Each flipflop represents a single CRC output bit. The leftmost flipflop is the MSB of the CRC. This implementation doesn't need to augment the serial input message with zeros.
Note that in our case the flipflops are cleared to zeros at the beginning of each CRC calculation.
A simple VERILOG implementation of the above polynom is shown here. You can directly
copy the source snippet to your code (distributed under LGPL):
// ==========================================================================
// CRC Generation Unit - Linear Feedback Shift Register implementation
// (c) Kay Gorontzi, GHSi.de, distributed under the terms of LGPL
// ==========================================================================
module CRC_Unit(BITVAL, BITSTRB, CLEAR, CRC);
input BITVAL; // Next input bit
input BITSTRB; // Current bit valid (Clock)
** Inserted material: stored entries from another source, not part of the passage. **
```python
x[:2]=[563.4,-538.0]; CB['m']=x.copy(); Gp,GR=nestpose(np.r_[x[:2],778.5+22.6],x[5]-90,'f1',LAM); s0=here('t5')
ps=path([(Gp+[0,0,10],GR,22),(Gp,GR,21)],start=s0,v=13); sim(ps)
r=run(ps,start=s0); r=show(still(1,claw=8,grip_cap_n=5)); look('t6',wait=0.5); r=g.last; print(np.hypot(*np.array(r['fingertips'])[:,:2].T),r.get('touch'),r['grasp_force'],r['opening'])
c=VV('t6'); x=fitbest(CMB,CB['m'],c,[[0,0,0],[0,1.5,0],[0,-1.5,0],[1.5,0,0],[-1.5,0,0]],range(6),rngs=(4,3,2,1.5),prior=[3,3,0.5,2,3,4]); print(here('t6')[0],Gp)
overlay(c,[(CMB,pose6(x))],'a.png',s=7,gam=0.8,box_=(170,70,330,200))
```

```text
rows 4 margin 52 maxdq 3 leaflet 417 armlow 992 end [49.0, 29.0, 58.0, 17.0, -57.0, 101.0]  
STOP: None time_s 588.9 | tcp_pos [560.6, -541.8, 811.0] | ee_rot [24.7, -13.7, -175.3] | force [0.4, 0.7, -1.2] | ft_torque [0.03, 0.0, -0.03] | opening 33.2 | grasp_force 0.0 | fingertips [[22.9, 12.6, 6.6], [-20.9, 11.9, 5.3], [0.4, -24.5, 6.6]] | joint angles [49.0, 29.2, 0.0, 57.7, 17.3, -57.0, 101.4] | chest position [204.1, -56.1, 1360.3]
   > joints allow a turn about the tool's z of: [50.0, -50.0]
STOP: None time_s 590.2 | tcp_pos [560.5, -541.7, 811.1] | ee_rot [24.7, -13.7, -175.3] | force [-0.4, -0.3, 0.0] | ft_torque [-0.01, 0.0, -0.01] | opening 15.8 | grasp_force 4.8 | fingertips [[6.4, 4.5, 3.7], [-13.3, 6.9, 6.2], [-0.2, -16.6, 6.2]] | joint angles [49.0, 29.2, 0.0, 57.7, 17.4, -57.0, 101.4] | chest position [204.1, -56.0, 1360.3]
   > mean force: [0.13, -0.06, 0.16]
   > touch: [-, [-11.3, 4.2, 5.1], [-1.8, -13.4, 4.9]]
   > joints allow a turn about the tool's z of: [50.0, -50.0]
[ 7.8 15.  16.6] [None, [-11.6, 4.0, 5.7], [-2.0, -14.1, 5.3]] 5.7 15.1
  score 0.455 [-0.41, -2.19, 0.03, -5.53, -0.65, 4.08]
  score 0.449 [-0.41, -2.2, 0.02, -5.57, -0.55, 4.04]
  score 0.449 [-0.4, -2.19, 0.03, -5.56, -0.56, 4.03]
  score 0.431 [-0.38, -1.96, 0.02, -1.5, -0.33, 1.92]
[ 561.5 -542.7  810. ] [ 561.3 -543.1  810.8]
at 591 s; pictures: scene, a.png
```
input CLEAR; // Init CRC value
output [7:0] CRC; // Current output CRC value
reg [7:0] CRC; // We need output registers
wire inv;
assign inv = BITVAL ^ CRC[7]; // XOR required?
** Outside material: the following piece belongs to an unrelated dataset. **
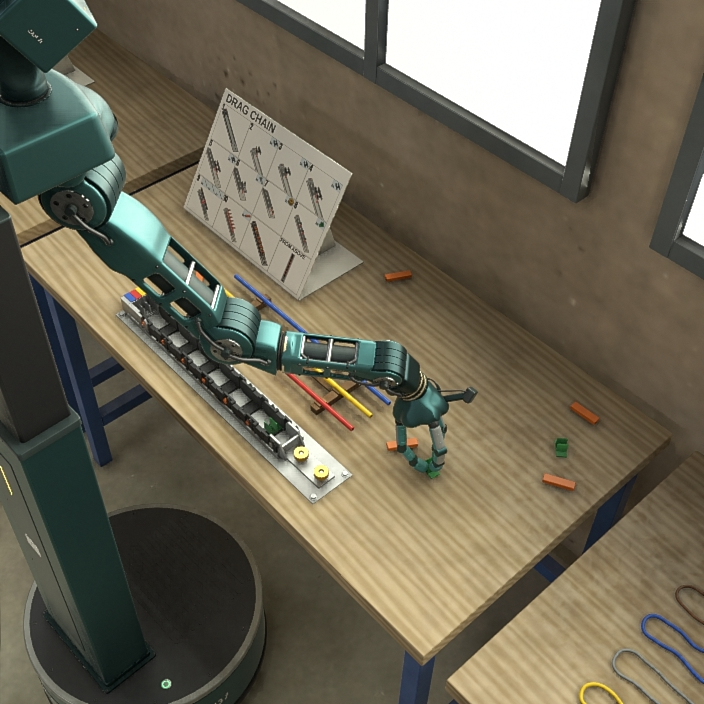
always @(posedge BITSTRB or posedge CLEAR) begin
if (CLEAR) begin
CRC = 0; // Init before calculation
end
else begin
CRC[7] = CRC[6];
CRC[6] = CRC[5];
CRC[5] = CRC[4] ^ inv;
CRC[4] = CRC[3] ^ inv;
CRC[3] = CRC[2];
CRC[2] = CRC[1];
CRC[1] = CRC[0];
CRC[0] = inv;
end
end
endmodule
A simple C implementation of the above polynom is shown in the following code. Again, you
can directly copy the source snippet to your code (distributed under LGPL):
// ==========================================================================
// CRC Generation Unit - Linear Feedback Shift Register implementation
// (c) Kay Gorontzi, GHSi.de, distributed under the terms of LGPL
// ==========================================================================
char *MakeCRC(char *BitString)
{
static char Res[9]; // CRC Result
char CRC[8];
int i;
char DoInvert;
for (i=0; i<8; ++i) CRC[i] = 0; // Init before calculation
for (i=0; i<strlen(BitString); ++i)
{
DoInvert = ('1'==BitString[i]) ^ CRC[7]; // XOR required?
CRC[7] = CRC[6];
CRC[6] = CRC[5];
CRC[5] = CRC[4] ^ DoInvert;
CRC[4] = CRC[3] ^ DoInvert;
CRC[3] = CRC[2];
CRC[2] = CRC[1];
CRC[1] = CRC[0];
CRC[0] = DoInvert;
}
for (i=0; i<8; ++i) Res[7-i] = CRC[i] ? '1' : '0'; // Convert binary to ASCII
Res[8] = 0; // Set string terminator
return(Res);
}
// A simple test driver:
#include <stdio.h>
int main()
{
char *Data, *Result; // Declare two strings
Data = "1101000101000111";
Result = MakeCRC(Data); // Calculate CRC
printf("CRC of [%s] is [%s] with P=[100110001]\n", Data, Result);
return(0);
}
Of course, the software is provided here 'as is' with no expressed or implied warranties at all.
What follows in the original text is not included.